Así como las narrativas cinematográficas, la realidad nos demuestra que la humanidad tiene dos caras, una brillante y alentadora, otra desigual y cruel. Mientras una nave no tripulada aterriza en la superficie de Marte y se consolida la hazaña multinacional de contar con una vacuna contra el Covid-19 en tiempo récord, la realidad marca que son los países más ricos, los imperios y los que fueron imperios, los que están accediendo a las vacunas con mayor rapidez y, por ende, pueden salvar de la muerte a más ciudadanos.
Los países pobres no solamente necesitan vacunas, sino ingenio y una constante creatividad. Talento logístico y capacidad para poner ideas donde no hay dinero. El acaparamiento de vacunas es solamente el indicador gráfico de cómo se reparte el mundo y a quiénes pertenece el devenir de la historia. Y sin embargo, ahí están los países de América Latina, ingeniándoselas para salir de la pandemia. Entre los países más poderosos del mundo, ha destacado la eficacia de la vacuna rusa, pero también la habilidad para comunicar: los rusos han despedazado con inteligencia todos los prejuicios sobre la vacuna Sputnik.
China no deja de llamar la atención por su capacidad organizativa vertical. Una nación de casi 2 mil millones de personas, epicentro de la pandemia, que avanza relativamente mejor que otros países. En contraste, en Estados Unidos la pandemia aprovechó un clima social polarizado después de su complejo proceso electoral, propicio para el desastre. Mucho antes de que el Covid apareciera en escena, en Estados Unidos escuchábamos de grupos antivacunas, grupos fascinados por teorías de la conspiración, que llegaron al límite de plantear que la Tierra es plana, con inimaginable éxito.
En la economía más poderosa del mundo, hace no mucho, el entonces presidente Donald Trump sugirió inyectarse cloro y desinfectante como mecanismo contra el Covid. Además, muchos de los defensores a ultranza del uso indiscriminado de armas, asociaron el cubrebocas a una restricción de las libertades. Es decir, el cubrebocas era algo así como una primera derrota para la segunda enmienda y eso era improcesable. El saldo es de medio millón de muertos y poblaciones enteras arrasadas. Donde hubo hospitales y seguridad social, no hubo por grandes momentos un mínimo de consciencia.

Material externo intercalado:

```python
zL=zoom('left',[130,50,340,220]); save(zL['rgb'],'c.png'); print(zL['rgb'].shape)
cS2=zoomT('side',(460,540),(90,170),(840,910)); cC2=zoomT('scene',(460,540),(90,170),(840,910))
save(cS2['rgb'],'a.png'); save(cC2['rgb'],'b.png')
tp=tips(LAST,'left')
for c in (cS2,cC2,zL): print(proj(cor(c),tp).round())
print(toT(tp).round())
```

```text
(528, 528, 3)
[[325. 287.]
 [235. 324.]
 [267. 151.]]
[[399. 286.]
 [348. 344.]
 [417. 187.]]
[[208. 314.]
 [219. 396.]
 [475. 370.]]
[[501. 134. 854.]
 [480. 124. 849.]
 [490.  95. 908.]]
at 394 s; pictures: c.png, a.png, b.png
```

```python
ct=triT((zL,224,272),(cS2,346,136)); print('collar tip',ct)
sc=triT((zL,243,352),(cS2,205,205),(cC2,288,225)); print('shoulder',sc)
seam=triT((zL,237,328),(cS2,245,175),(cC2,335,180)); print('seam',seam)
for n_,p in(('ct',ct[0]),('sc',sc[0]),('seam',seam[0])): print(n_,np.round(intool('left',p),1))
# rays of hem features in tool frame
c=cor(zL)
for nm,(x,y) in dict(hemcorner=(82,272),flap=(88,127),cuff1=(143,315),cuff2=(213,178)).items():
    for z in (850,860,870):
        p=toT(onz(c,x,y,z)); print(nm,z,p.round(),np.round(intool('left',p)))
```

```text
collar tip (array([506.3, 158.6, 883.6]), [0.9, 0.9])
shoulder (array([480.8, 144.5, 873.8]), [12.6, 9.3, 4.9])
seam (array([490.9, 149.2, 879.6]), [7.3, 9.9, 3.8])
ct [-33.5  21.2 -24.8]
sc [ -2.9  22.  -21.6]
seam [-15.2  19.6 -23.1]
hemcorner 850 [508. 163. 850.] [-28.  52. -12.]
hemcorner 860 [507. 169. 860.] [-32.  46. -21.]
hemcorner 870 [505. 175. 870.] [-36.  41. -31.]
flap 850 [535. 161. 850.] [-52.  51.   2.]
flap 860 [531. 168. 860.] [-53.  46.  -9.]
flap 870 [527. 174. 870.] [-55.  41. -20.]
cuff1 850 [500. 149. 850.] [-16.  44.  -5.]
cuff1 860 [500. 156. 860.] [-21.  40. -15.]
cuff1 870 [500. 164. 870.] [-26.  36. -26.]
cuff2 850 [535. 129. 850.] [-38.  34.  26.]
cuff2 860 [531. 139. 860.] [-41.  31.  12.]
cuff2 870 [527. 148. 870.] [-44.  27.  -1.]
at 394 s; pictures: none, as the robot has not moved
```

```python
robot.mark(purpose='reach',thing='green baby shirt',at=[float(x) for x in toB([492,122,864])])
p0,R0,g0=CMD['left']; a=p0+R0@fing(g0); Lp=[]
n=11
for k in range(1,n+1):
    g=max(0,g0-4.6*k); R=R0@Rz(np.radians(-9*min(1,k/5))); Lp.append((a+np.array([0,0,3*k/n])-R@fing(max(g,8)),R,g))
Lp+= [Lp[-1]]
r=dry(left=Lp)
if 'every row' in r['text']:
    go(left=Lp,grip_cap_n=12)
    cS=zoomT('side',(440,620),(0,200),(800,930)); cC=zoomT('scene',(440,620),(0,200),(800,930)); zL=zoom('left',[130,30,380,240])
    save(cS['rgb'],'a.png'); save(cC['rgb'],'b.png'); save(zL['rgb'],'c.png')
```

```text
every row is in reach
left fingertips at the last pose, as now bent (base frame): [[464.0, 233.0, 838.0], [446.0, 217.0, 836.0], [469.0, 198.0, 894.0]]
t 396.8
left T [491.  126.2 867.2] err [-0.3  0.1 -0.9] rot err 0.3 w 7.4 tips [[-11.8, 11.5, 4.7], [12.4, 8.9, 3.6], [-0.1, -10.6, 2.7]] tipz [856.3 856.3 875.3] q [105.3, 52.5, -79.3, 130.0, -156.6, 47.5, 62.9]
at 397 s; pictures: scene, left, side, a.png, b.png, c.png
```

En México, además de lo obvio (la escasez de recursos y el fracturado y frágil sistema de salud), enfrentamos un reto mayúsculo, muy diferente al de los países de la Organización para la Cooperación y el Desarrollo Económicos o nuestros socios en el T-MEC. Nuestra economía es, al menos en prácticamente la mitad del valor que se produce, informal. Y la economía informal está en la calle. Quienes están en la informalidad no optan por ella, se ven obligados a trabajar y a pagar otros costos (derechos de pisos, cuotas y demás) adicionales al impuesto al valor agregado. Es decir, la informalidad puede no pagar impuesto sobre la renta, pero no por ello está exenta de costos asociados a la posibilidad de trabajar.
¿Cómo encerrar a un país que vive de trabajar en la calle? Creo que nuestro país, en sus contrastes, ha experimentado respuestas por intervalos de responsabilidad, solidaridad, sí, pero también de cansancio y hartazgo. A poco más de un año del primer caso detectado en México, con una economía que intenta salir todo lo que la pandemia le permita, debemos dimensionar que la característica informal del trabajo ha hecho mucho más complicado cualquier plan de contingencia.
Debemos sumar otro desafío: México acudirá a las urnas en cuatro meses, en medio del proceso de vacunación, en el curso de una pandemia que, para entonces, llevará año y medio, y que lamentablemente para entonces registrará ya más de 210 mil muertes. Aquí no hay voto electrónico ni por correo. Una situación inédita y retadora para las autoridades y los partidos políticos en contienda: incentivar la participación ciudadana en las elecciones, sin abonar al repunte de casos.
Sin duda cada país tiene sus propios retos. Una predisposición cultural, económica y social a la pandemia. México ha pagado muy caro la suya, y ha prevalecido por la misma razón. Nos queda el aprendizaje de las menos malas prácticas –ejemplo, la vacunación en la CDMX– y la sensación de que el pueblo de México está tan curtido en la tragedia, tan curado de espantos, que saldrá también de ésta. Nos queda el diagnóstico de un mundo desigual que tristemente lo será aún más después de la crisis global que dejará esta inimaginable pandemia, la necesidad de recuperar fuentes de empleo y adaptarnos a la vorágine digital que trajo esta realidad que hace menos de dos años nadie tenía en el radar. En México, así como en el resto del mundo, tendremos que aprender de nuestras propias realidades para poder imaginar un mundo mejor.